After the film, my mind and ears made porous, seemed a good time to experience the Electrical Walk by Christina Kubisch. I walked around in Amsterdam wearing earphones that allowed me to listen to electrical signals translated into sound. Loosely following a map locating electrical points of interest, I carried myself fluidly from buzzing shop-fronts to elevators, passing by drony parking lots and tickling sounds of jewellery displays. The two volume levels you can choose from, overlay with the usual sounds of the city, while you walk through strata of frequencies, through a multi-map of layered perceptive tools. These maps brought me to places I would otherwise not have gravitated towards: I heard ticking sounds, strong waves of depth, difficulty loud front-doors, pleasant blinking led lights. After 30 minutes, I realised that my ears were leading the way, thoughtlessly, passing amused above tram rails and driven by as many tickling sounds as possible. I ended up turning the volume of the earphones up, when the sound of busy streets overwhelmed me, I felt comfortable navigating with such new frequencies at times sounding like a mesmerising noise concert, whilst remaining permeable to my usual locating tools: my sight, hearing, body. My head movements changed quickly as its orientation now affected my hearing greatly. My usual repertory of movements changed. Yet, I was still unable to decipher the spatial indications through the earphones, not yet linking a sound to a space or an object. I was getting there slowly, or rather, it was getting towards me, creating an archive of sounds and their electrical equivalent in my inner library of senses. The electrical walk seemed a wonderfully executed way of tuning in to another ecosystem, one in which I embraced my own cluelessness and opened up to a fluid sensing of space and time. I sensed another frequency, locating myself within a realm defined by my electrical blindness, incorporating itself softly upon my usual environment-registering.
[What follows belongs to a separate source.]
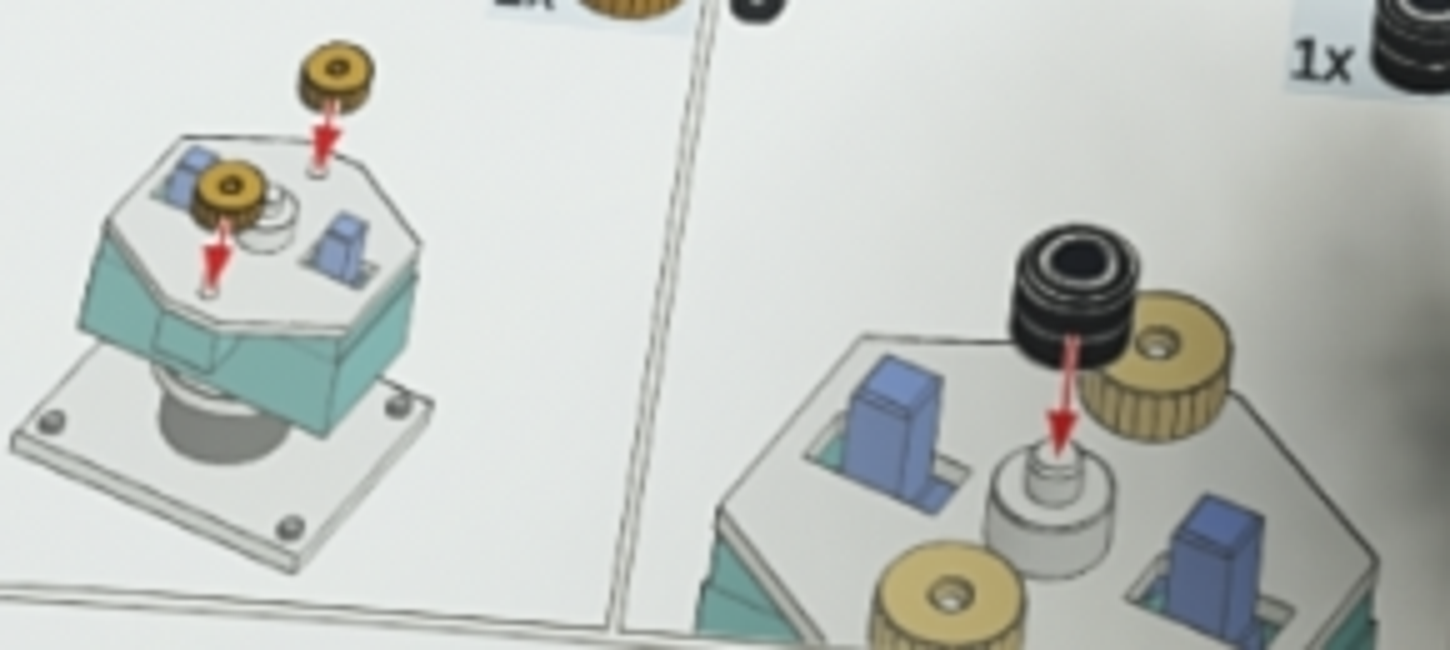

Exhibition Opening at Vlaams Cultuurhuis de Brakke Grond. Electrical walks with Christina Kubisch. Photo by Pieter Kers.
Considering now all communicative tools as frequency-defining, self-location as lexicon, either rejecting or including their own cracks and blind spots, my search for porosity drifted towards the ecosystems built by the vocabularies in use at Sonic Acts. In his talk “Out of Nature: How a Concept Became a Political Power?” Didier Debaise reminded us how some words allow us to see, other deny the depth of unknowns. Using the example of the word “Nature”, Debaise illustrated calmly how the use of this term, encompassed the other-than human in a single and flattened entity, denied of its many depths and infinity of systems. The use of such words restricts possibilities of frictions, rules out spaces of mysteries and leads to rather passive and paralysing encounters with environments. Defining a multiplicity of existences beneath the spell of a unique word “Nature”, as all that is other, or outside, emphasises the limits of our perceptions without challenging them. It traps us within our own blindness, ever-dismissive of various frequencies in which undefined entities are operating within. Can we consider our lexicons and the vocabulary in place within the enlarged ecosystem that includes electromagnetic frequencies and ultrasound outside of the human senses – as indicated by several of the works at Sonic Acts? Are the naming practices we use sufficiently attuned to porosity and do they include other semantic fields, languages, locating perceptions, rhizomatic mappings? How can we develop a practice of obscurity as methodology, avoiding sterilising buzzwords but rather densifying the strati overplayed beneath contemporary notions in use? The Sonic Acts Festival welcomed evolving notions of time, representation, intertwined issues unravelling through one-another, various manners of rendering visible, arrays of possible perceptions of identity, cross-disciplinary pieces and experiments… yet, the consistency of the vocabulary in use, at times felt as though each word validates another all too well. Maybe we could place the eroding potential of our vocabulary as a quality to be continuously cared for.
Continents are washed away While others form beneath the sea*
* quotes from Maeve Brennan’s Listening in the Dark, 2018.